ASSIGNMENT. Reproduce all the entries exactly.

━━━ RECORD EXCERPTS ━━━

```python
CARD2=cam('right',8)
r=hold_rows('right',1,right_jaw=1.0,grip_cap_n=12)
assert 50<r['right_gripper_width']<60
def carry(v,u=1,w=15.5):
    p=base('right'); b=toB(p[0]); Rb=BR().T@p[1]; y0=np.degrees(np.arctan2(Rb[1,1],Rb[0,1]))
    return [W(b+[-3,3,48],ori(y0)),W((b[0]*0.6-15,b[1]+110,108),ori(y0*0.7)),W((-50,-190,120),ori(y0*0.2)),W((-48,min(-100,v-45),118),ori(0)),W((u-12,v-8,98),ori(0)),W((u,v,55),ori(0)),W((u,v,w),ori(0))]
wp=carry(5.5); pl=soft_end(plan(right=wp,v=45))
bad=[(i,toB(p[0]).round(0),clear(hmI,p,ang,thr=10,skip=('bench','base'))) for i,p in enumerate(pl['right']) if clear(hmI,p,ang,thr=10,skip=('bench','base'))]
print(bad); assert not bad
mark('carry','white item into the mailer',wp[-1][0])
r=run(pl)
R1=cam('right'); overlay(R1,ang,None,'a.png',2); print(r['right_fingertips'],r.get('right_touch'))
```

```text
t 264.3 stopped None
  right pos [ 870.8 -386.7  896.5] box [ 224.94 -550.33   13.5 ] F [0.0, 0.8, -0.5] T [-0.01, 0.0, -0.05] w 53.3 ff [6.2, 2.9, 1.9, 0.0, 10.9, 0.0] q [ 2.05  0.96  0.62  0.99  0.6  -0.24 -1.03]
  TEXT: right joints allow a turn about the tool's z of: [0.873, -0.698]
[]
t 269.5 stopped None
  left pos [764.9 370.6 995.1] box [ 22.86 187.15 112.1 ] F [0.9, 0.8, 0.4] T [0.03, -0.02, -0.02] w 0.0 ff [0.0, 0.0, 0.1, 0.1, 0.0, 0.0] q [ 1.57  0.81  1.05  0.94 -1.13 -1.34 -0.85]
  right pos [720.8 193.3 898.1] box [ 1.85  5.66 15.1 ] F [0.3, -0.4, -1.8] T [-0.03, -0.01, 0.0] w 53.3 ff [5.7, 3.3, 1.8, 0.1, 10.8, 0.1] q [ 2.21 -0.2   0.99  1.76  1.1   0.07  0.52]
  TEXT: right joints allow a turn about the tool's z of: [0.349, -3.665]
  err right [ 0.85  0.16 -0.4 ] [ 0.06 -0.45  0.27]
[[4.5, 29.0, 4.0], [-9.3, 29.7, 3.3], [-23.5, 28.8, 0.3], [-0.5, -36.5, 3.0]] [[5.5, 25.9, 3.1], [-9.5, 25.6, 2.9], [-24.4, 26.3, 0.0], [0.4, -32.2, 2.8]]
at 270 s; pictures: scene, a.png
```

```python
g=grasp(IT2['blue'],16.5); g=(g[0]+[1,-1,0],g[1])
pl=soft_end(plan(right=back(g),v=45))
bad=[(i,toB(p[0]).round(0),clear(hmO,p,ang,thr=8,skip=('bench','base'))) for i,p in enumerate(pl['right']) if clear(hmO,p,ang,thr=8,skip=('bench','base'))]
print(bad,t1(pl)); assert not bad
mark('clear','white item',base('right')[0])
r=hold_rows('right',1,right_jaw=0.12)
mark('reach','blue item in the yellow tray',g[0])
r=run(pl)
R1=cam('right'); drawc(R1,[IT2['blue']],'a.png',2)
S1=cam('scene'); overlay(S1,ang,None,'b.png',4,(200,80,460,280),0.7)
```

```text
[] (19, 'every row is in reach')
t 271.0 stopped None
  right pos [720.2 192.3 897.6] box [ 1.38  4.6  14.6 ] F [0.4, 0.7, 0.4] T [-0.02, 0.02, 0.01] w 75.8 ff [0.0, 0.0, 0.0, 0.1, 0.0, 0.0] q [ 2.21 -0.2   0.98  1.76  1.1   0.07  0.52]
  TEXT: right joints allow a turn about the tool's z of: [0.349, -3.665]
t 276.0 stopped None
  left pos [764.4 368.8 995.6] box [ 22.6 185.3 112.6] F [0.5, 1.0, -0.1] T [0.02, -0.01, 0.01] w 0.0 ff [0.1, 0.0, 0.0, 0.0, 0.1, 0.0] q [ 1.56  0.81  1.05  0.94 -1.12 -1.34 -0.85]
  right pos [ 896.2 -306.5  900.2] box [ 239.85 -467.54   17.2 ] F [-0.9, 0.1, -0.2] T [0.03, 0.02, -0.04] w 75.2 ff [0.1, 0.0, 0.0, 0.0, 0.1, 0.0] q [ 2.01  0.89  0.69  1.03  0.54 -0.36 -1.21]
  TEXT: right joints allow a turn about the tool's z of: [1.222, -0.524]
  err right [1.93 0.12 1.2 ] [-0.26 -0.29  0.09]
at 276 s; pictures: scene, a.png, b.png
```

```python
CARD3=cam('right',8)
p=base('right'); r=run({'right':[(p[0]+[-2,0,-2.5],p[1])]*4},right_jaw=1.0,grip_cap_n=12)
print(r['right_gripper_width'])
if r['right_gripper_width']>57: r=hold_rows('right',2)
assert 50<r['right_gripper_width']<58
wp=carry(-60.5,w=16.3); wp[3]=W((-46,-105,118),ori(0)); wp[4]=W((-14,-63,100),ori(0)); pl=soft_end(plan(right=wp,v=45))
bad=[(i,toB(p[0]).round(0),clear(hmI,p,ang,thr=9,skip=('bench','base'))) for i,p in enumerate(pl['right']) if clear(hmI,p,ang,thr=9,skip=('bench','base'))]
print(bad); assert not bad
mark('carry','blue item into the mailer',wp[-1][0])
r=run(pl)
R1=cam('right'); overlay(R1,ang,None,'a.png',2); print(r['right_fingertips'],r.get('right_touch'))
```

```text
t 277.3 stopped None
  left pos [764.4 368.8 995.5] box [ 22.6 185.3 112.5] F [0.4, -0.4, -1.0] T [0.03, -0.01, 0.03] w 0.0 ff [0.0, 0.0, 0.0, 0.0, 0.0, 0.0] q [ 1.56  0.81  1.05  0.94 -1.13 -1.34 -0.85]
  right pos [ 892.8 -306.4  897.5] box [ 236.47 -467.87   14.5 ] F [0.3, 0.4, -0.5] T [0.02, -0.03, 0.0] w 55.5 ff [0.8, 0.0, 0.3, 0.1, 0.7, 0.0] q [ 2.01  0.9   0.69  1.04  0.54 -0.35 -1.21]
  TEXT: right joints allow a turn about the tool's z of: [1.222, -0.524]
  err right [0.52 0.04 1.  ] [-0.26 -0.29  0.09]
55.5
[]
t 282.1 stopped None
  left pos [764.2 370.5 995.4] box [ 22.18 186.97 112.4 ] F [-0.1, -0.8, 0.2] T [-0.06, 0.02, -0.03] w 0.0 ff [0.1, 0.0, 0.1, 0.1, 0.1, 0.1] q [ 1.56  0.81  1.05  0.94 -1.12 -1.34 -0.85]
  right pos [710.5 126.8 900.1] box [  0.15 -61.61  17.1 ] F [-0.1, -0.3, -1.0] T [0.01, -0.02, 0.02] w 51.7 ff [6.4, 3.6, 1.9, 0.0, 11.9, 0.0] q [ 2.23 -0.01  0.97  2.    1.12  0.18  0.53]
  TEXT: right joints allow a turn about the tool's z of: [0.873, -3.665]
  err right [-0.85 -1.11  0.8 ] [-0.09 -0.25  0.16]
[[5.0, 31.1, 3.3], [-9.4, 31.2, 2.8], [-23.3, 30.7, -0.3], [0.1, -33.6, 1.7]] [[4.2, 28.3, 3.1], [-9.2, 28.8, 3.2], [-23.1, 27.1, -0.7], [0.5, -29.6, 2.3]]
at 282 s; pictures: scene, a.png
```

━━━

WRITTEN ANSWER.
```python
CARD2=cam('right',8)
r=hold_rows('right',1,right_jaw=1.0,grip_cap_n=12)
assert 50<r['right_gripper_width']<60
def carry(v,u=1,w=15.5):
    p=base('right'); b=toB(p[0]); Rb=BR().T@p[1]; y0=np.degrees(np.arctan2(Rb[1,1],Rb[0,1]))
    return [W(b+[-3,3,48],ori(y0)),W((b[0]*0.6-15,b[1]+110,108),ori(y0*0.7)),W((-50,-190,120),ori(y0*0.2)),W((-48,min(-100,v-45),118),ori(0)),W((u-12,v-8,98),ori(0)),W((u,v,55),ori(0)),W((u,v,w),ori(0))]
wp=carry(5.5); pl=soft_end(plan(right=wp,v=45))
bad=[(i,toB(p[0]).round(0),clear(hmI,p,ang,thr=10,skip=('bench','base'))) for i,p in enumerate(pl['right']) if clear(hmI,p,ang,thr=10,skip=('bench','base'))]
print(bad); assert not bad
mark('carry','white item into the mailer',wp[-1][0])
r=run(pl)
R1=cam('right'); overlay(R1,ang,None,'a.png',2); print(r['right_fingertips'],r.get('right_touch'))
```

```text
t 264.3 stopped None
  right pos [ 870.8 -386.7  896.5] box [ 224.94 -550.33   13.5 ] F [0.0, 0.8, -0.5] T [-0.01, 0.0, -0.05] w 53.3 ff [6.2, 2.9, 1.9, 0.0, 10.9, 0.0] q [ 2.05  0.96  0.62  0.99  0.6  -0.24 -1.03]
  TEXT: right joints allow a turn about the tool's z of: [0.873, -0.698]
[]
t 269.5 stopped None
  left pos [764.9 370.6 995.1] box [ 22.86 187.15 112.1 ] F [0.9, 0.8, 0.4] T [0.03, -0.02, -0.02] w 0.0 ff [0.0, 0.0, 0.1, 0.1, 0.0, 0.0] q [ 1.57  0.81  1.05  0.94 -1.13 -1.34 -0.85]
  right pos [720.8 193.3 898.1] box [ 1.85  5.66 15.1 ] F [0.3, -0.4, -1.8] T [-0.03, -0.01, 0.0] w 53.3 ff [5.7, 3.3, 1.8, 0.1, 10.8, 0.1] q [ 2.21 -0.2   0.99  1.76  1.1   0.07  0.52]
  TEXT: right joints allow a turn about the tool's z of: [0.349, -3.665]
  err right [ 0.85  0.16 -0.4 ] [ 0.06 -0.45  0.27]
[[4.5, 29.0, 4.0], [-9.3, 29.7, 3.3], [-23.5, 28.8, 0.3], [-0.5, -36.5, 3.0]] [[5.5, 25.9, 3.1], [-9.5, 25.6, 2.9], [-24.4, 26.3, 0.0], [0.4, -32.2, 2.8]]
at 270 s; pictures: scene, a.png
```

```python
g=grasp(IT2['blue'],16.5); g=(g[0]+[1,-1,0],g[1])
pl=soft_end(plan(right=back(g),v=45))
bad=[(i,toB(p[0]).round(0),clear(hmO,p,ang,thr=8,skip=('bench','base'))) for i,p in enumerate(pl['right']) if clear(hmO,p,ang,thr=8,skip=('bench','base'))]
print(bad,t1(pl)); assert not bad
mark('clear','white item',base('right')[0])
r=hold_rows('right',1,right_jaw=0.12)
mark('reach','blue item in the yellow tray',g[0])
r=run(pl)
R1=cam('right'); drawc(R1,[IT2['blue']],'a.png',2)
S1=cam('scene'); overlay(S1,ang,None,'b.png',4,(200,80,460,280),0.7)
```

```text
[] (19, 'every row is in reach')
t 271.0 stopped None
  right pos [720.2 192.3 897.6] box [ 1.38  4.6  14.6 ] F [0.4, 0.7, 0.4] T [-0.02, 0.02, 0.01] w 75.8 ff [0.0, 0.0, 0.0, 0.1, 0.0, 0.0] q [ 2.21 -0.2   0.98  1.76  1.1   0.07  0.52]
  TEXT: right joints allow a turn about the tool's z of: [0.349, -3.665]
t 276.0 stopped None
  left pos [764.4 368.8 995.6] box [ 22.6 185.3 112.6] F [0.5, 1.0, -0.1] T [0.02, -0.01, 0.01] w 0.0 ff [0.1, 0.0, 0.0, 0.0, 0.1, 0.0] q [ 1.56  0.81  1.05  0.94 -1.12 -1.34 -0.85]
  right pos [ 896.2 -306.5  900.2] box [ 239.85 -467.54   17.2 ] F [-0.9, 0.1, -0.2] T [0.03, 0.02, -0.04] w 75.2 ff [0.1, 0.0, 0.0, 0.0, 0.1, 0.0] q [ 2.01  0.89  0.69  1.03  0.54 -0.36 -1.21]
  TEXT: right joints allow a turn about the tool's z of: [1.222, -0.524]
  err right [1.93 0.12 1.2 ] [-0.26 -0.29  0.09]
at 276 s; pictures: scene, a.png, b.png
```

```python
CARD3=cam('right',8)
p=base('right'); r=run({'right':[(p[0]+[-2,0,-2.5],p[1])]*4},right_jaw=1.0,grip_cap_n=12)
print(r['right_gripper_width'])
if r['right_gripper_width']>57: r=hold_rows('right',2)
assert 50<r['right_gripper_width']<58
wp=carry(-60.5,w=16.3); wp[3]=W((-46,-105,118),ori(0)); wp[4]=W((-14,-63,100),ori(0)); pl=soft_end(plan(right=wp,v=45))
bad=[(i,toB(p[0]).round(0),clear(hmI,p,ang,thr=9,skip=('bench','base'))) for i,p in enumerate(pl['right']) if clear(hmI,p,ang,thr=9,skip=('bench','base'))]
print(bad); assert not bad
mark('carry','blue item into the mailer',wp[-1][0])
r=run(pl)
R1=cam('right'); overlay(R1,ang,None,'a.png',2); print(r['right_fingertips'],r.get('right_touch'))
```

```text
t 277.3 stopped None
  left pos [764.4 368.8 995.5] box [ 22.6 185.3 112.5] F [0.4, -0.4, -1.0] T [0.03, -0.01, 0.03] w 0.0 ff [0.0, 0.0, 0.0, 0.0, 0.0, 0.0] q [ 1.56  0.81  1.05  0.94 -1.13 -1.34 -0.85]
  right pos [ 892.8 -306.4  897.5] box [ 236.47 -467.87   14.5 ] F [0.3, 0.4, -0.5] T [0.02, -0.03, 0.0] w 55.5 ff [0.8, 0.0, 0.3, 0.1, 0.7, 0.0] q [ 2.01  0.9   0.69  1.04  0.54 -0.35 -1.21]
  TEXT: right joints allow a turn about the tool's z of: [1.222, -0.524]
  err right [0.52 0.04 1.  ] [-0.26 -0.29  0.09]
55.5
[]
t 282.1 stopped None
  left pos [764.2 370.5 995.4] box [ 22.18 186.97 112.4 ] F [-0.1, -0.8, 0.2] T [-0.06, 0.02, -0.03] w 0.0 ff [0.1, 0.0, 0.1, 0.1, 0.1, 0.1] q [ 1.56  0.81  1.05  0.94 -1.12 -1.34 -0.85]
  right pos [710.5 126.8 900.1] box [  0.15 -61.61  17.1 ] F [-0.1, -0.3, -1.0] T [0.01, -0.02, 0.02] w 51.7 ff [6.4, 3.6, 1.9, 0.0, 11.9, 0.0] q [ 2.23 -0.01  0.97  2.    1.12  0.18  0.53]
  TEXT: right joints allow a turn about the tool's z of: [0.873, -3.665]
  err right [-0.85 -1.11  0.8 ] [-0.09 -0.25  0.16]
[[5.0, 31.1, 3.3], [-9.4, 31.2, 2.8], [-23.3, 30.7, -0.3], [0.1, -33.6, 1.7]] [[4.2, 28.3, 3.1], [-9.2, 28.8, 3.2], [-23.1, 27.1, -0.7], [0.5, -29.6, 2.3]]
at 282 s; pictures: scene, a.png
```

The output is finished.